Мимо. Хорошо, что никто не обратил внимания на замешкавшегося Антонова, хорошо, что никто из палаты его не окликнул. По коридорам и лестницам, в совершенстве похожим на коридоры и лестницы психушки, Антонов почти бежал за белой как снег медсестрой и сильно шаркал дырчатыми туфлями, потому что все полы и ступени шли под уклон, а цель была, как видно, глубоко внизу. Некоторое (неопределенное) время их путь лежал по кафельному подземному переходу, где квадратные колонны напоминали большие холодильники, а искусственный свет полосато выкладывал потолок, и самые чахлые трубки были как резервуары перьевых авторучек, в которых кончились и высохли фиолетовые чернила. Около стены, в инвалидном кресле, похожем на прооперированный велосипед, сидела в сгорбленном ожидании пожилая пациентка: ее пятнистый байковый халат напоминал промокашку, по длинному разрушенному лицу струилась старость, на коленях ее лежала разбухшая история болезни, где на грубой корке, вероятно, была написана как бы концентрированным соком этого чернильного места ее прижизненная фамилия. Все это сильно смахивало на реальную жизнь – только в этом переходе никто не подавал инвалидам денег, и Антонов тоже проскочил мимо поклонившейся старухи, ничего не выудив из переболтанного кармана.
Далее был уже только искусственный свет, то синюшный, то желтый, пригорелым подсолнечным маслом заливавший несколько железных дверей, – и из-за той, которую с лязгом открыла на звонок какая-то небритая, соленым самцовым здоровьем пышущая личность, выплыл тошный сладковатый запашок и вкрадчиво стал пропитывать для начала ткань антоновской рубахи, смазывать Антонову ноздри слоем жирной белой мази, не дающей дышать. «Вы посидите вот здесь», – заботливо сказала медсестричка, направляя деревянного Антонова в служебную комнату-пенальчик, где не было ничего ужасного, кроме удобрявшего липкий запашок сытного духа вареной колбасы. Все-таки Антонов успел увидать через чье-то плечо длинный кафельный зал, напомнивший ему общественную баню: там на тусклом цинковом столе лежало, будто мыло, облепленное приставшим волосом и измятое огромной пятерней, голое тело тощего мужика; соседний стол пустовал, и другой, живой и кое-как одетый мужичонка охаживал кровянистый цинк прыщущей струей из черного шланга, чьи лоснистые кольца норовили перевернуться с боку на бок на мокром полу, а пена на столе урчала, словно вздутые кишки.

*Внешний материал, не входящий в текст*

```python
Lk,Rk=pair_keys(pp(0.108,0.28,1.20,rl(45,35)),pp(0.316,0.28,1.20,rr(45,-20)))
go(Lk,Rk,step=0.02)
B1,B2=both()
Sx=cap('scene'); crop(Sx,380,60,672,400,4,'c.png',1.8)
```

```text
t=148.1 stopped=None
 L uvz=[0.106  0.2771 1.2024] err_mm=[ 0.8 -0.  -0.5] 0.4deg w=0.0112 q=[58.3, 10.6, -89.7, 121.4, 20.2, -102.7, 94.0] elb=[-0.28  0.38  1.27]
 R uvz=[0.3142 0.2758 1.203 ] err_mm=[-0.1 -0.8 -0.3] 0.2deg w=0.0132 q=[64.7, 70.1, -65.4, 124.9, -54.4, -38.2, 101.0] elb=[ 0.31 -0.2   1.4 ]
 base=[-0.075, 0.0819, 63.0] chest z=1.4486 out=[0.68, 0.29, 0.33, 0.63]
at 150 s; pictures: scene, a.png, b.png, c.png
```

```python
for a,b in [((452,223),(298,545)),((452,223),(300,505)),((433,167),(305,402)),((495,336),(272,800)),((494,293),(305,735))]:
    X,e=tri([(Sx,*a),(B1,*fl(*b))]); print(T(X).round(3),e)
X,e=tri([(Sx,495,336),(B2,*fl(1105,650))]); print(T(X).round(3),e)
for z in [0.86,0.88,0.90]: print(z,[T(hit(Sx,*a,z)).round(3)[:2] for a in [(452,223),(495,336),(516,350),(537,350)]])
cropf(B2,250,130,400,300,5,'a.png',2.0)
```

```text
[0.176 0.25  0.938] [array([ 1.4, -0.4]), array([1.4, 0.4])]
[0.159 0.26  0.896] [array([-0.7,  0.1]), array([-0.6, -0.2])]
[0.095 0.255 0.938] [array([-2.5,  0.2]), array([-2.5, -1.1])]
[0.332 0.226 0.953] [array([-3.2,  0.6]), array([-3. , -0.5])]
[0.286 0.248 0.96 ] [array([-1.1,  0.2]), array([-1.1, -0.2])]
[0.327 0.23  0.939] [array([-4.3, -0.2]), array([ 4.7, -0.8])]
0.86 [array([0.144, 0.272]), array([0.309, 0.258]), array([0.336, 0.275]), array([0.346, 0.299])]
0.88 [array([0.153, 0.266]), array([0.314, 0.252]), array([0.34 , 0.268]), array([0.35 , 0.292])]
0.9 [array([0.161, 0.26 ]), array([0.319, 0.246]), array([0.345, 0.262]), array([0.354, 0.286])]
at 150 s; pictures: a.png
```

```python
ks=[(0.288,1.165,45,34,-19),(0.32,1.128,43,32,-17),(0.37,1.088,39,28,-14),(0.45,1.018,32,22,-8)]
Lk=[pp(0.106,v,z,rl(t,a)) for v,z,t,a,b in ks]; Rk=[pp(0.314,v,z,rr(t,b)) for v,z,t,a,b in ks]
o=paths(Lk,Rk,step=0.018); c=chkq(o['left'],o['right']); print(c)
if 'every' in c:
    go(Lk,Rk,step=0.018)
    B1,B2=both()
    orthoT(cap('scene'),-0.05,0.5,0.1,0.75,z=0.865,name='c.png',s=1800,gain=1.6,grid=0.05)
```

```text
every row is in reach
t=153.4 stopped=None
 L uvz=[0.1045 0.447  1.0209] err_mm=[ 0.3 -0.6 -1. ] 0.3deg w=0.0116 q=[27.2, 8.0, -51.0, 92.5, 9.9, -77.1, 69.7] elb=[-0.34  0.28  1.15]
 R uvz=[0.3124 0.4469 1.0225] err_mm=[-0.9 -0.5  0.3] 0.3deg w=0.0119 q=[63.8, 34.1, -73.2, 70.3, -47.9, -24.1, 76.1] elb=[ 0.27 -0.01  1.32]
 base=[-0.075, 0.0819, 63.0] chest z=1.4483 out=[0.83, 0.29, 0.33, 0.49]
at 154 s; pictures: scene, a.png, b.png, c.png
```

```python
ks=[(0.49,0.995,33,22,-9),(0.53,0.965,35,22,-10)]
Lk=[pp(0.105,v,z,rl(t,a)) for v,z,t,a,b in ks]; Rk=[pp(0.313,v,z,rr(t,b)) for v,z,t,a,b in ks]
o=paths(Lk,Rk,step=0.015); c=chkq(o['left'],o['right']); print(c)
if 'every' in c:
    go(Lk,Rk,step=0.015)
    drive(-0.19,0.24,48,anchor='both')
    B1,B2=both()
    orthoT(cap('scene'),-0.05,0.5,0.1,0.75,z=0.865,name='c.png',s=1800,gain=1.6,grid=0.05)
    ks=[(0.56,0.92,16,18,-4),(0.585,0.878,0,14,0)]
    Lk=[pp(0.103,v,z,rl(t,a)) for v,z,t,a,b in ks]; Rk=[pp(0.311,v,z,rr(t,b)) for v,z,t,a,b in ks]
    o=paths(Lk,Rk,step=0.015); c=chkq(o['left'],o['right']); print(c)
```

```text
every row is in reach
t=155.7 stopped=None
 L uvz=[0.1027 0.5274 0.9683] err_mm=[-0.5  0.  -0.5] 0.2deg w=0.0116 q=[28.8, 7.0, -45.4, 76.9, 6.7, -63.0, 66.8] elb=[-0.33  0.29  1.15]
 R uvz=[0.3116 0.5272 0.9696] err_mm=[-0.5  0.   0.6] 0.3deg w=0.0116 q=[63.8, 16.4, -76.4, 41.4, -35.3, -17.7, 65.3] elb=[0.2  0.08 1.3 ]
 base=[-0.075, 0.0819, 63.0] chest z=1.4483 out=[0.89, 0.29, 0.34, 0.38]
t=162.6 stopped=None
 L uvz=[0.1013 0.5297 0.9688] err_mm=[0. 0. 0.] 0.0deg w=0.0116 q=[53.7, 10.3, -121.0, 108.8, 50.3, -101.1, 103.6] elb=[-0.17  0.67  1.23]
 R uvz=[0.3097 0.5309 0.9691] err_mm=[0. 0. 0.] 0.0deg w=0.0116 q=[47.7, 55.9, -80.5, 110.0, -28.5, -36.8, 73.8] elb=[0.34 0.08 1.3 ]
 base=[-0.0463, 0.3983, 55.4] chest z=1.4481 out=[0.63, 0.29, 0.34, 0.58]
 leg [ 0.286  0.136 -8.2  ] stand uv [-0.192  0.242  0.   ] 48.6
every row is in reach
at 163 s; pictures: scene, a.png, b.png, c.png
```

Медсестричка торопливо отвела Антонова от опасного проема и, потянув его вниз за тяжело висевшую руку, усадила на кушетку. Некоторое время Антонов так и сидел, бездумно глядя то на свои неодинаково завязанные ботинки, то на обшарпанную тумбочку, усыпанную крошками батона, то на металлический бачок с намалеванным синей краской словом «Процедурная».